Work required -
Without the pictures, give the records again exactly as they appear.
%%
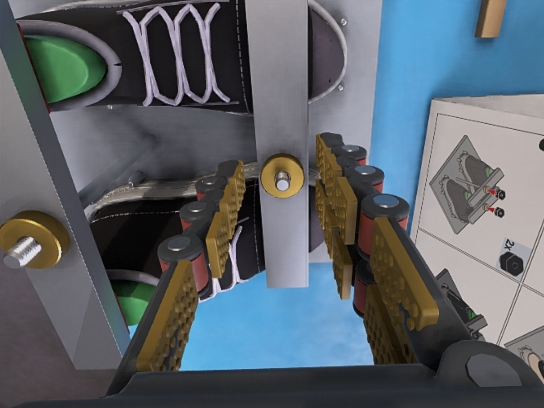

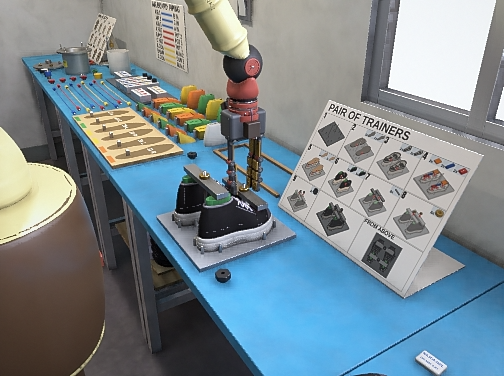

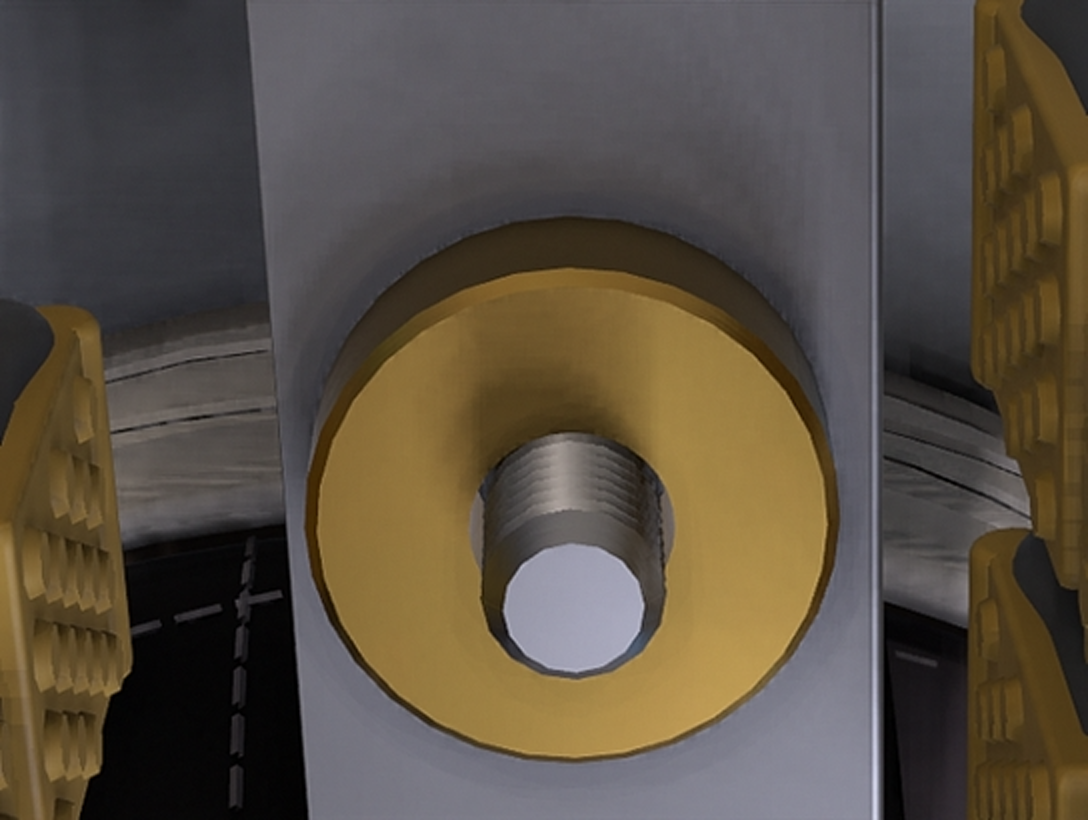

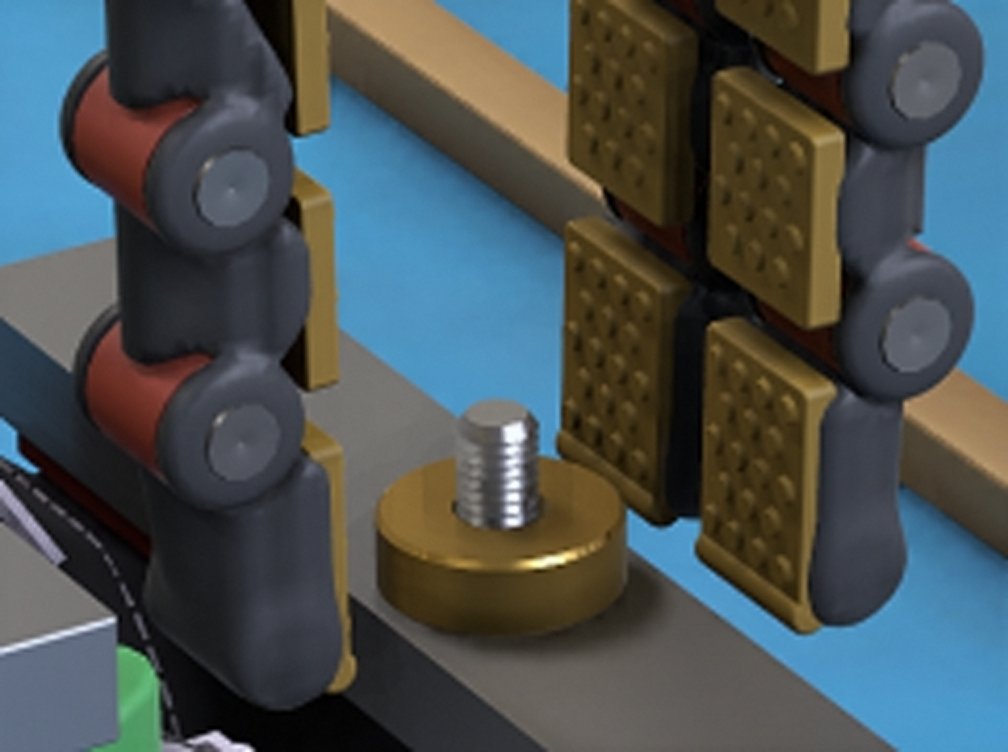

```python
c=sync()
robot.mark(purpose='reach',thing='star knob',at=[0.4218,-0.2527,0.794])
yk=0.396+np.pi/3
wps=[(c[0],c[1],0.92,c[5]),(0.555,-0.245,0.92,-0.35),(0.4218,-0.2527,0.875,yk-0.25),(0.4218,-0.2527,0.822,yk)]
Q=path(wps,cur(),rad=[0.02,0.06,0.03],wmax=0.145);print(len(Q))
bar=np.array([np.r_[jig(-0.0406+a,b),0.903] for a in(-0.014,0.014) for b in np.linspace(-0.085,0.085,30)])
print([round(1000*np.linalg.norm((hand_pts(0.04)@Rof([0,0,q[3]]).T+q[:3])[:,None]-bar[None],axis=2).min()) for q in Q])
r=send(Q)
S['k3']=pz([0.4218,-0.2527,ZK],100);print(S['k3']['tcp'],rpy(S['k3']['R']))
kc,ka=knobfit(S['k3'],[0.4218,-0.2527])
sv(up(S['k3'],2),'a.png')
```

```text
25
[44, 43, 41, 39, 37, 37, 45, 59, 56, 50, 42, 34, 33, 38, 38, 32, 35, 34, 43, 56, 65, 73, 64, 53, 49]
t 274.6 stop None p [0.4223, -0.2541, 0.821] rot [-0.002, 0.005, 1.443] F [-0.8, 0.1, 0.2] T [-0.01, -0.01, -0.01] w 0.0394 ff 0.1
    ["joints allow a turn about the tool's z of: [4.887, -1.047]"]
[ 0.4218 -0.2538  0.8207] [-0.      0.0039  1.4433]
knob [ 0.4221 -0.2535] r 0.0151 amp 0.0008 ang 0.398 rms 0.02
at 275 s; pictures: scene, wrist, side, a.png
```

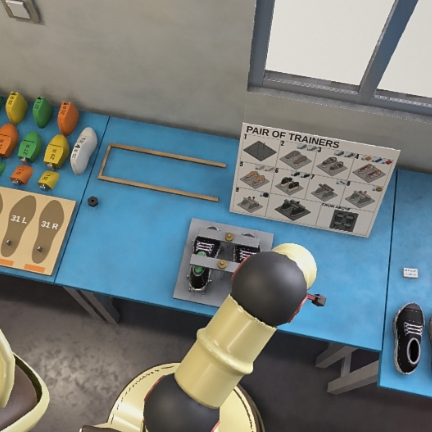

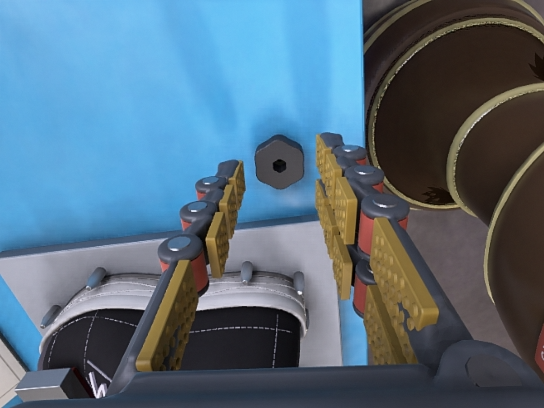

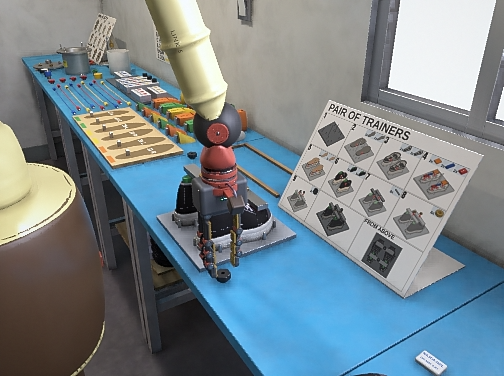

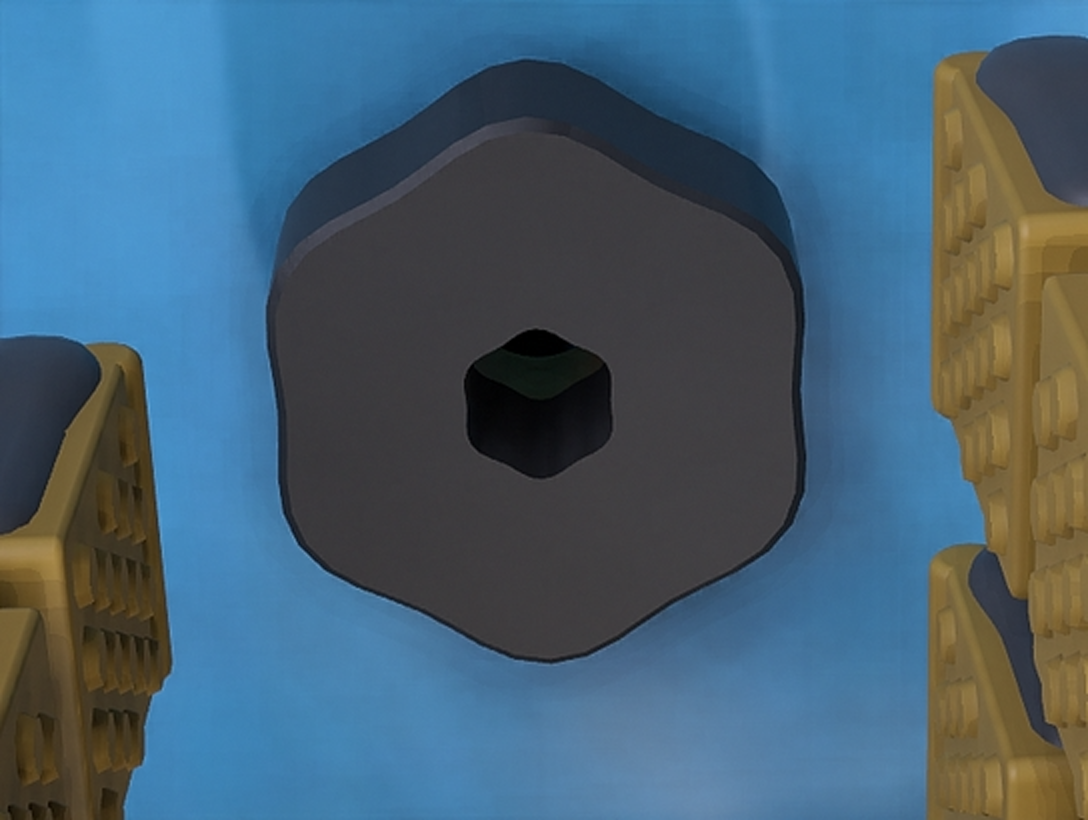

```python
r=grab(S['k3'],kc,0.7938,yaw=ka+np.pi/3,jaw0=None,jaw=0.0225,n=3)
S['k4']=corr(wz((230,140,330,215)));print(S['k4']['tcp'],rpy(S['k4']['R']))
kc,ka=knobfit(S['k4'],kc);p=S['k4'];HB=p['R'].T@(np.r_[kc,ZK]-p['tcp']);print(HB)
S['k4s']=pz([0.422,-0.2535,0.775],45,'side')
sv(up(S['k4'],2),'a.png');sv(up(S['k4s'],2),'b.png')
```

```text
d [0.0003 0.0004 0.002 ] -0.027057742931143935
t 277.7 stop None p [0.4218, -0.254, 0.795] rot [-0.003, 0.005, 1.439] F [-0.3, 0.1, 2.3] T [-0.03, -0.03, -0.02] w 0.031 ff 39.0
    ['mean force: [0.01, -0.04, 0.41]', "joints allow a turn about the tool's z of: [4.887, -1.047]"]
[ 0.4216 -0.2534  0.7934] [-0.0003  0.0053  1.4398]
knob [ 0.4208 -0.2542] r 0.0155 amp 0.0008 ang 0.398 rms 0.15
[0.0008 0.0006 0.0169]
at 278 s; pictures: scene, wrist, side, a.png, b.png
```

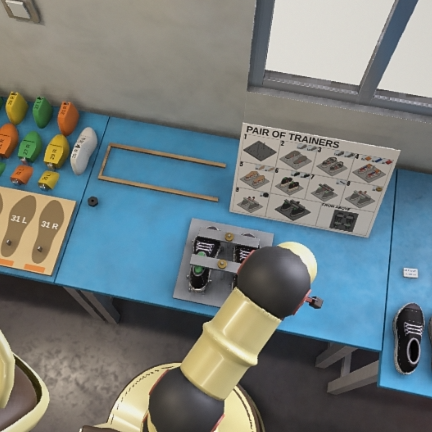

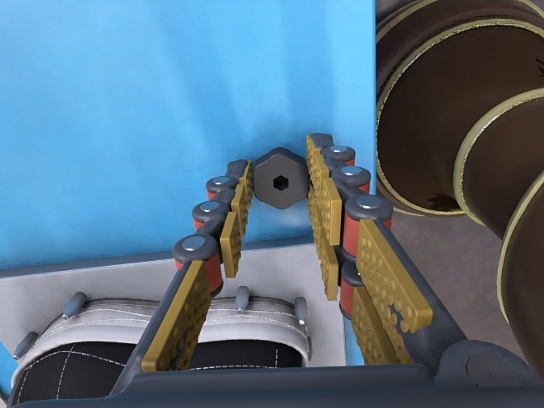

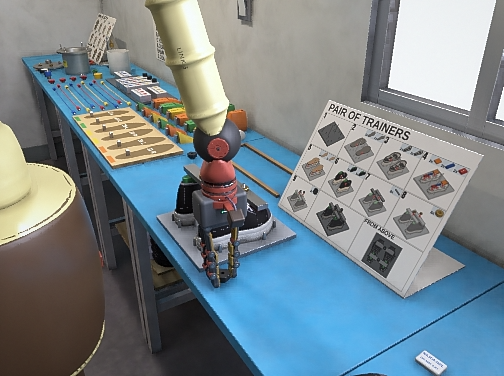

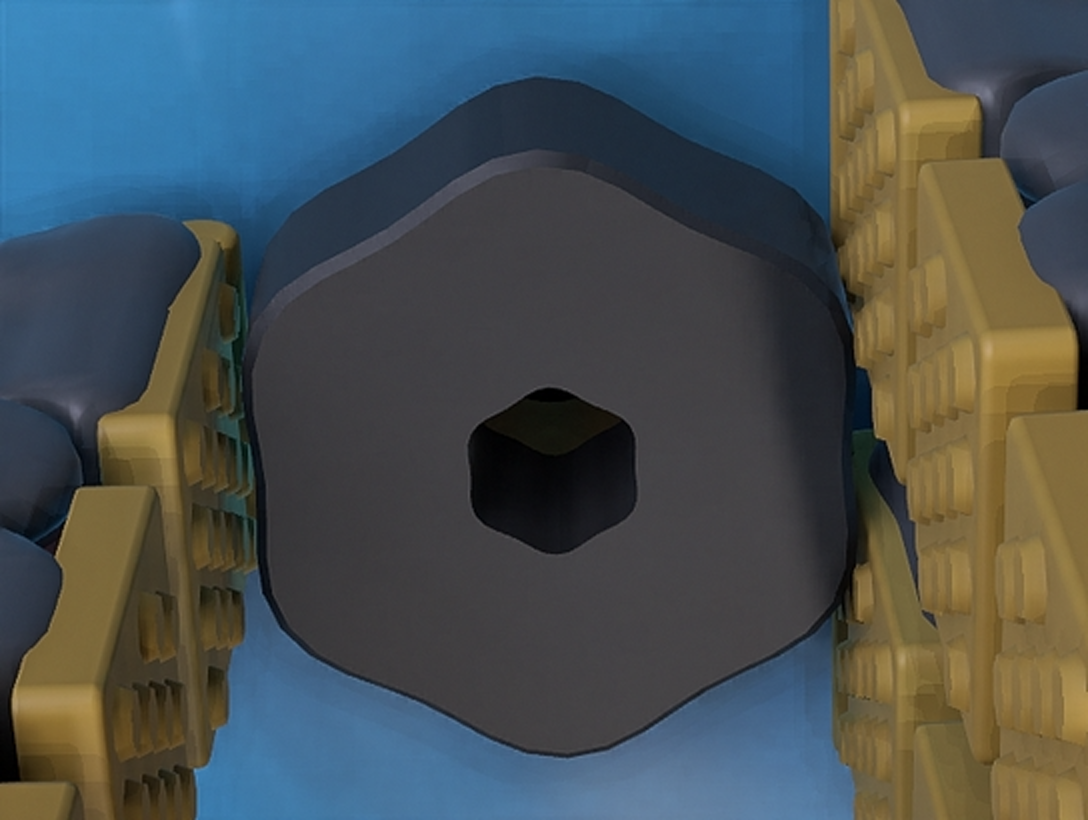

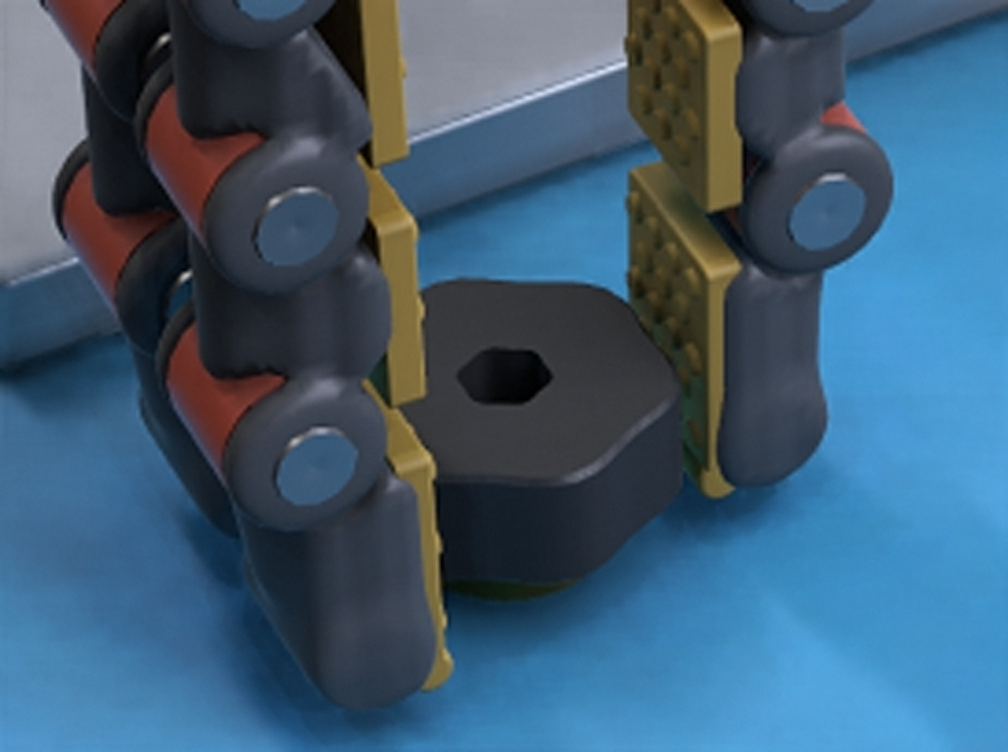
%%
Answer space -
```python
c=sync()
robot.mark(purpose='reach',thing='star knob',at=[0.4218,-0.2527,0.794])
yk=0.396+np.pi/3
wps=[(c[0],c[1],0.92,c[5]),(0.555,-0.245,0.92,-0.35),(0.4218,-0.2527,0.875,yk-0.25),(0.4218,-0.2527,0.822,yk)]
Q=path(wps,cur(),rad=[0.02,0.06,0.03],wmax=0.145);print(len(Q))
bar=np.array([np.r_[jig(-0.0406+a,b),0.903] for a in(-0.014,0.014) for b in np.linspace(-0.085,0.085,30)])
print([round(1000*np.linalg.norm((hand_pts(0.04)@Rof([0,0,q[3]]).T+q[:3])[:,None]-bar[None],axis=2).min()) for q in Q])
r=send(Q)
S['k3']=pz([0.4218,-0.2527,ZK],100);print(S['k3']['tcp'],rpy(S['k3']['R']))
kc,ka=knobfit(S['k3'],[0.4218,-0.2527])
sv(up(S['k3'],2),'a.png')
```

```text
25
[44, 43, 41, 39, 37, 37, 45, 59, 56, 50, 42, 34, 33, 38, 38, 32, 35, 34, 43, 56, 65, 73, 64, 53, 49]
t 274.6 stop None p [0.4223, -0.2541, 0.821] rot [-0.002, 0.005, 1.443] F [-0.8, 0.1, 0.2] T [-0.01, -0.01, -0.01] w 0.0394 ff 0.1
    ["joints allow a turn about the tool's z of: [4.887, -1.047]"]
[ 0.4218 -0.2538  0.8207] [-0.      0.0039  1.4433]
knob [ 0.4221 -0.2535] r 0.0151 amp 0.0008 ang 0.398 rms 0.02
at 275 s; pictures: scene, wrist, side, a.png
```





```python
r=grab(S['k3'],kc,0.7938,yaw=ka+np.pi/3,jaw0=None,jaw=0.0225,n=3)
S['k4']=corr(wz((230,140,330,215)));print(S['k4']['tcp'],rpy(S['k4']['R']))
kc,ka=knobfit(S['k4'],kc);p=S['k4'];HB=p['R'].T@(np.r_[kc,ZK]-p['tcp']);print(HB)
S['k4s']=pz([0.422,-0.2535,0.775],45,'side')
sv(up(S['k4'],2),'a.png');sv(up(S['k4s'],2),'b.png')
```

```text
d [0.0003 0.0004 0.002 ] -0.027057742931143935
t 277.7 stop None p [0.4218, -0.254, 0.795] rot [-0.003, 0.005, 1.439] F [-0.3, 0.1, 2.3] T [-0.03, -0.03, -0.02] w 0.031 ff 39.0
    ['mean force: [0.01, -0.04, 0.41]', "joints allow a turn about the tool's z of: [4.887, -1.047]"]
[ 0.4216 -0.2534  0.7934] [-0.0003  0.0053  1.4398]
knob [ 0.4208 -0.2542] r 0.0155 amp 0.0008 ang 0.398 rms 0.15
[0.0008 0.0006 0.0169]
at 278 s; pictures: scene, wrist, side, a.png, b.png
```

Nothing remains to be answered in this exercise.